HCSHR 6:19 - Paul Engel, Time Traveling Samurai Gets a Temp Office Job and a Cheap Apartment with a Balcony
Time Traveling Samurai Gets a Temp Office Job and a Cheap Apartment with a Balcony by Paul Engel (Lulu Press: 2023). 35 pages, 5.5” x 8.5”. Saddle Stich. $5 from online booksellers.
Review by Jerome Berglund
If you are craving something subversive, inventive and original in its application of contemporary short form poetry, look no further than Paul Engel’s recent chapbook. Pure and hardboiled of writing style, imagistic in concrete content yet rich with profundity and subtle far-reaching implications, Time Traveling Samurai consistently dazzles. One can without difficulty picture its sketches being adapted for the silver screen by Luis Buñuel or Jim Jarmusch.
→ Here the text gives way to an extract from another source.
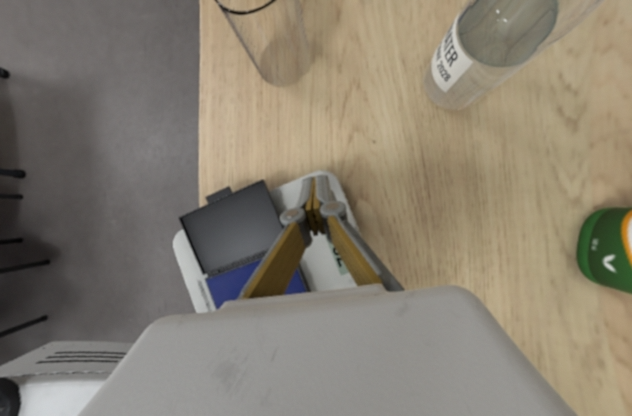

fishing for catfish / hot dog bait— Samurai
Implementing a supple, potent new kigo, the author’s singular L3 may henceforth be forever etched in readers’ minds. The proverbial feudal retainer, transported and repurposed, becomes synonymous with, inseparable from our modern, alienated protagonist’s resolute struggle for meaning. This parallels stirringly each individual’s search for their accommodating place within post-industrial society, the homes and workforces of our electronic epoch. In a compact treatise Engel catalogues poignantly the trials and tribulations, but also rare moments of precious triumph of an archetypal automaton everyman. From the most prosaic, ephemeral slice-of-life minutia Zen principles can be discerned we learn, and happiness may even be eked. With withering angst reminiscent to Kafka, the existential ennui of Camus, absurdity which should make Beckett proud, the poet demonstrates admirable range and depth. Yet Engel also captures the hilarious anachronism of John Belushi in a kimono and topknot, the chic European cool of Le Samouraï Alain Delan donning trench coat and fedora. Bringing pathos and complexity to the ordinary proletarian struggle, a sense of timelessness and nobility is infused. Meaning can also be inferred and extrapolated. By enduring each indignity the narrator may better savor the beauty of a wildflower or YouTube sumo video. This haiku and senryu banquet contains equal portions Fight Club and Metropolis, Office Space and Lost in Translation.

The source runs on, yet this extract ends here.